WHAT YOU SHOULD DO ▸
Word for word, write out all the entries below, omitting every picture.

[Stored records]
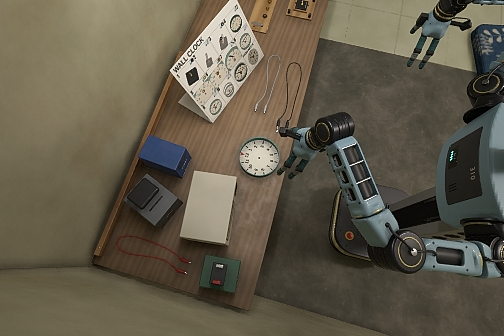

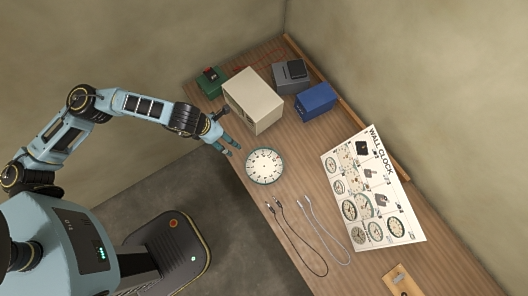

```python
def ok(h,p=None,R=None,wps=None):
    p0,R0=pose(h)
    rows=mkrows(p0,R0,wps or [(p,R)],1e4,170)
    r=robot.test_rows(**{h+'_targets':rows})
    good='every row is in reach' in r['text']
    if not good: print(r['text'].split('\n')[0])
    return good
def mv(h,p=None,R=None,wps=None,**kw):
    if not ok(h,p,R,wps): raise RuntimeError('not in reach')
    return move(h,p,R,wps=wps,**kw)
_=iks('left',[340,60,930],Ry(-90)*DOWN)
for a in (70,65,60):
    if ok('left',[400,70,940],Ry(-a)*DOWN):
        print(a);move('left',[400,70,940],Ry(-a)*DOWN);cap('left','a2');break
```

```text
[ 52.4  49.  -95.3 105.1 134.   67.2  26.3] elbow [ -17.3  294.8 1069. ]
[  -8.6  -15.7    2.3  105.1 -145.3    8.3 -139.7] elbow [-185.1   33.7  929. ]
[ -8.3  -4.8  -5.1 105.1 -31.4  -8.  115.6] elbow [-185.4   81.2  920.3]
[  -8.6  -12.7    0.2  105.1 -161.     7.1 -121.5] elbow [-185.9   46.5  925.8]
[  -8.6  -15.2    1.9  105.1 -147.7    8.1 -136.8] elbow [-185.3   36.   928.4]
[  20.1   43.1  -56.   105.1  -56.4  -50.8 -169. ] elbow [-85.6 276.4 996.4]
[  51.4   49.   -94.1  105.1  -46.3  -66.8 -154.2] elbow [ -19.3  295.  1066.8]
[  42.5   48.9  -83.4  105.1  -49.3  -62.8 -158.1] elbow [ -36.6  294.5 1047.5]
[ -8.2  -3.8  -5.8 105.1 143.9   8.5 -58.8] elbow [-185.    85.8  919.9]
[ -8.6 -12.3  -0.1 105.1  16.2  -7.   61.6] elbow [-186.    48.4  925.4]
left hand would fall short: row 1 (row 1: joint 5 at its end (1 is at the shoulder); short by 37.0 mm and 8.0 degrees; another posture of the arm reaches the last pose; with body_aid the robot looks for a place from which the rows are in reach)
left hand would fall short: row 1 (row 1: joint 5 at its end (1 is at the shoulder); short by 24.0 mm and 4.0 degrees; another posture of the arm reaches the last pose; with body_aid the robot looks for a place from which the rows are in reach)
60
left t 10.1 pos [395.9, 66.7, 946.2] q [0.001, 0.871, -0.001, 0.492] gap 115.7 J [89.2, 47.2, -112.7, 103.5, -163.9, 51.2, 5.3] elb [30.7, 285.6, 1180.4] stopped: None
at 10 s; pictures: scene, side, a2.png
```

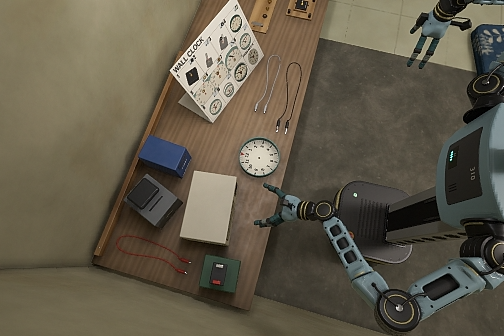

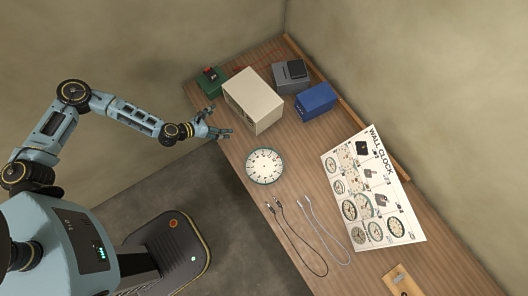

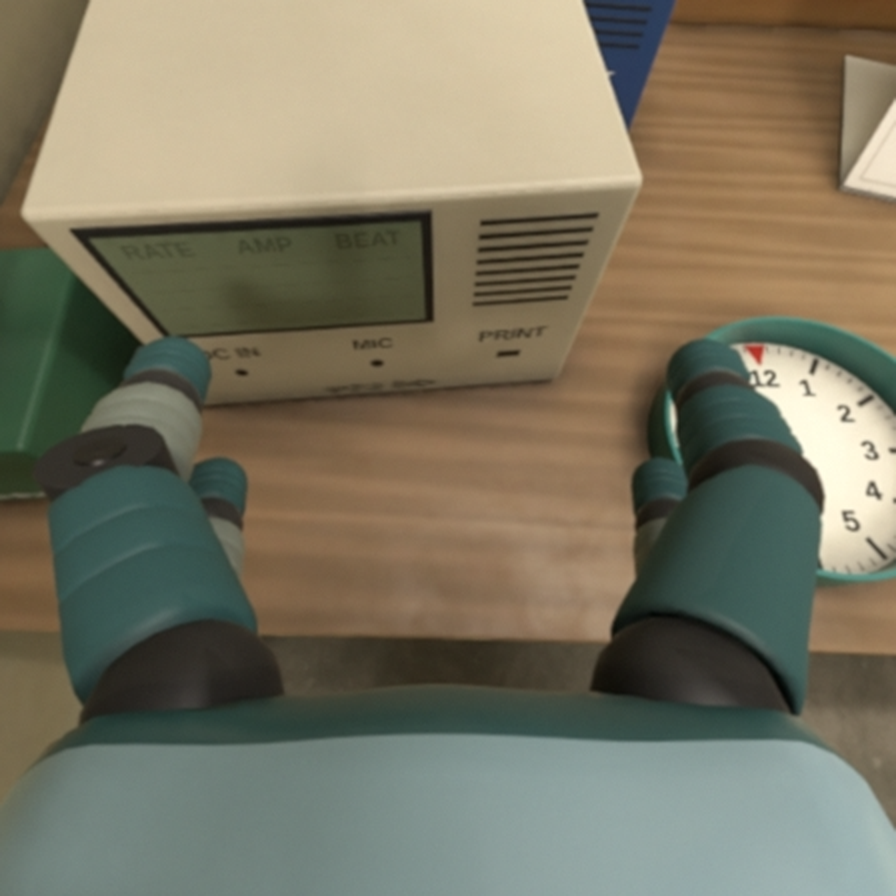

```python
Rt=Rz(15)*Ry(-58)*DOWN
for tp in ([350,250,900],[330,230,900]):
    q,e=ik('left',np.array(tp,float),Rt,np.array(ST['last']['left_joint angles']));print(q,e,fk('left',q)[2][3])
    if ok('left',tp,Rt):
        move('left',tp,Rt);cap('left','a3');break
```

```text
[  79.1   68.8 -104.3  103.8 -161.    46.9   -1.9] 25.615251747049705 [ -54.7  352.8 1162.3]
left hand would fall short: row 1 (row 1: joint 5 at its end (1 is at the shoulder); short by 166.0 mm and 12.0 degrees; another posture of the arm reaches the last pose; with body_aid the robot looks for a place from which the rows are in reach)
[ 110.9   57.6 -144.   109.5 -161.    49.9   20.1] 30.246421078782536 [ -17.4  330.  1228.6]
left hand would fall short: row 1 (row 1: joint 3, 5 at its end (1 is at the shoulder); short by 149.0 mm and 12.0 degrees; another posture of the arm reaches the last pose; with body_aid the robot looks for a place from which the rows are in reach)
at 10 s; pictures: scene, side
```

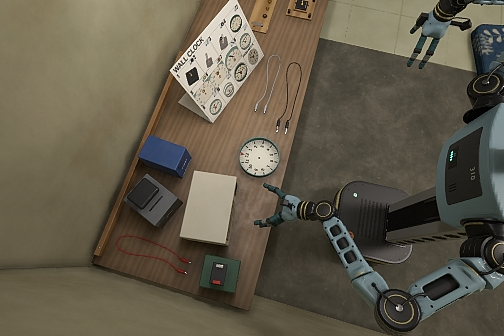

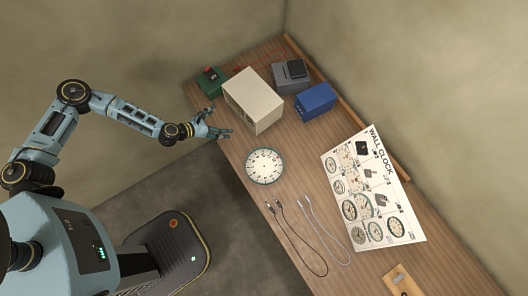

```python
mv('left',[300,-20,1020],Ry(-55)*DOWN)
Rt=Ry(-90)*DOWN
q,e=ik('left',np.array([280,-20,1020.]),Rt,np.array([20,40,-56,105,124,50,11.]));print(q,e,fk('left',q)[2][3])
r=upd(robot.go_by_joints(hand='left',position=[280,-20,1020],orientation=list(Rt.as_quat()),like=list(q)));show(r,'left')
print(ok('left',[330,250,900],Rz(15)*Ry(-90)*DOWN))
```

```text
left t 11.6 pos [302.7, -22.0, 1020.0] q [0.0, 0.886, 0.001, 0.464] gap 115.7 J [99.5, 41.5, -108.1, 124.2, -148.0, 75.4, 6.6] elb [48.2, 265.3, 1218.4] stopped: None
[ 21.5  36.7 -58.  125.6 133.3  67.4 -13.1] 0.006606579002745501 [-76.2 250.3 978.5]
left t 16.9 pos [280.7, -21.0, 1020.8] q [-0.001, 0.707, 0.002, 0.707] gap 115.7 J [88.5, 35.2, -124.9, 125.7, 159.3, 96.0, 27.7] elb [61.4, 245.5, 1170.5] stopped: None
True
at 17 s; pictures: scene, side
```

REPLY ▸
```python
def ok(h,p=None,R=None,wps=None):
    p0,R0=pose(h)
    rows=mkrows(p0,R0,wps or [(p,R)],1e4,170)
    r=robot.test_rows(**{h+'_targets':rows})
    good='every row is in reach' in r['text']
    if not good: print(r['text'].split('\n')[0])
    return good
def mv(h,p=None,R=None,wps=None,**kw):
    if not ok(h,p,R,wps): raise RuntimeError('not in reach')
    return move(h,p,R,wps=wps,**kw)
_=iks('left',[340,60,930],Ry(-90)*DOWN)
for a in (70,65,60):
    if ok('left',[400,70,940],Ry(-a)*DOWN):
        print(a);move('left',[400,70,940],Ry(-a)*DOWN);cap('left','a2');break
```

```text
[ 52.4  49.  -95.3 105.1 134.   67.2  26.3] elbow [ -17.3  294.8 1069. ]
[  -8.6  -15.7    2.3  105.1 -145.3    8.3 -139.7] elbow [-185.1   33.7  929. ]
[ -8.3  -4.8  -5.1 105.1 -31.4  -8.  115.6] elbow [-185.4   81.2  920.3]
[  -8.6  -12.7    0.2  105.1 -161.     7.1 -121.5] elbow [-185.9   46.5  925.8]
[  -8.6  -15.2    1.9  105.1 -147.7    8.1 -136.8] elbow [-185.3   36.   928.4]
[  20.1   43.1  -56.   105.1  -56.4  -50.8 -169. ] elbow [-85.6 276.4 996.4]
[  51.4   49.   -94.1  105.1  -46.3  -66.8 -154.2] elbow [ -19.3  295.  1066.8]
[  42.5   48.9  -83.4  105.1  -49.3  -62.8 -158.1] elbow [ -36.6  294.5 1047.5]
[ -8.2  -3.8  -5.8 105.1 143.9   8.5 -58.8] elbow [-185.    85.8  919.9]
[ -8.6 -12.3  -0.1 105.1  16.2  -7.   61.6] elbow [-186.    48.4  925.4]
left hand would fall short: row 1 (row 1: joint 5 at its end (1 is at the shoulder); short by 37.0 mm and 8.0 degrees; another posture of the arm reaches the last pose; with body_aid the robot looks for a place from which the rows are in reach)
left hand would fall short: row 1 (row 1: joint 5 at its end (1 is at the shoulder); short by 24.0 mm and 4.0 degrees; another posture of the arm reaches the last pose; with body_aid the robot looks for a place from which the rows are in reach)
60
left t 10.1 pos [395.9, 66.7, 946.2] q [0.001, 0.871, -0.001, 0.492] gap 115.7 J [89.2, 47.2, -112.7, 103.5, -163.9, 51.2, 5.3] elb [30.7, 285.6, 1180.4] stopped: None
at 10 s; pictures: scene, side, a2.png
```




```python
Rt=Rz(15)*Ry(-58)*DOWN
for tp in ([350,250,900],[330,230,900]):
    q,e=ik('left',np.array(tp,float),Rt,np.array(ST['last']['left_joint angles']));print(q,e,fk('left',q)[2][3])
    if ok('left',tp,Rt):
        move('left',tp,Rt);cap('left','a3');break
```

```text
[  79.1   68.8 -104.3  103.8 -161.    46.9   -1.9] 25.615251747049705 [ -54.7  352.8 1162.3]
left hand would fall short: row 1 (row 1: joint 5 at its end (1 is at the shoulder); short by 166.0 mm and 12.0 degrees; another posture of the arm reaches the last pose; with body_aid the robot looks for a place from which the rows are in reach)
[ 110.9   57.6 -144.   109.5 -161.    49.9   20.1] 30.246421078782536 [ -17.4  330.  1228.6]
left hand would fall short: row 1 (row 1: joint 3, 5 at its end (1 is at the shoulder); short by 149.0 mm and 12.0 degrees; another posture of the arm reaches the last pose; with body_aid the robot looks for a place from which the rows are in reach)
at 10 s; pictures: scene, side
```



```python
mv('left',[300,-20,1020],Ry(-55)*DOWN)
Rt=Ry(-90)*DOWN
q,e=ik('left',np.array([280,-20,1020.]),Rt,np.array([20,40,-56,105,124,50,11.]));print(q,e,fk('left',q)[2][3])
r=upd(robot.go_by_joints(hand='left',position=[280,-20,1020],orientation=list(Rt.as_quat()),like=list(q)));show(r,'left')
print(ok('left',[330,250,900],Rz(15)*Ry(-90)*DOWN))
```

```text
left t 11.6 pos [302.7, -22.0, 1020.0] q [0.0, 0.886, 0.001, 0.464] gap 115.7 J [99.5, 41.5, -108.1, 124.2, -148.0, 75.4, 6.6] elb [48.2, 265.3, 1218.4] stopped: None
[ 21.5  36.7 -58.  125.6 133.3  67.4 -13.1] 0.006606579002745501 [-76.2 250.3 978.5]
left t 16.9 pos [280.7, -21.0, 1020.8] q [-0.001, 0.707, 0.002, 0.707] gap 115.7 J [88.5, 35.2, -124.9, 125.7, 159.3, 96.0, 27.7] elb [61.4, 245.5, 1170.5] stopped: None
True
at 17 s; pictures: scene, side
```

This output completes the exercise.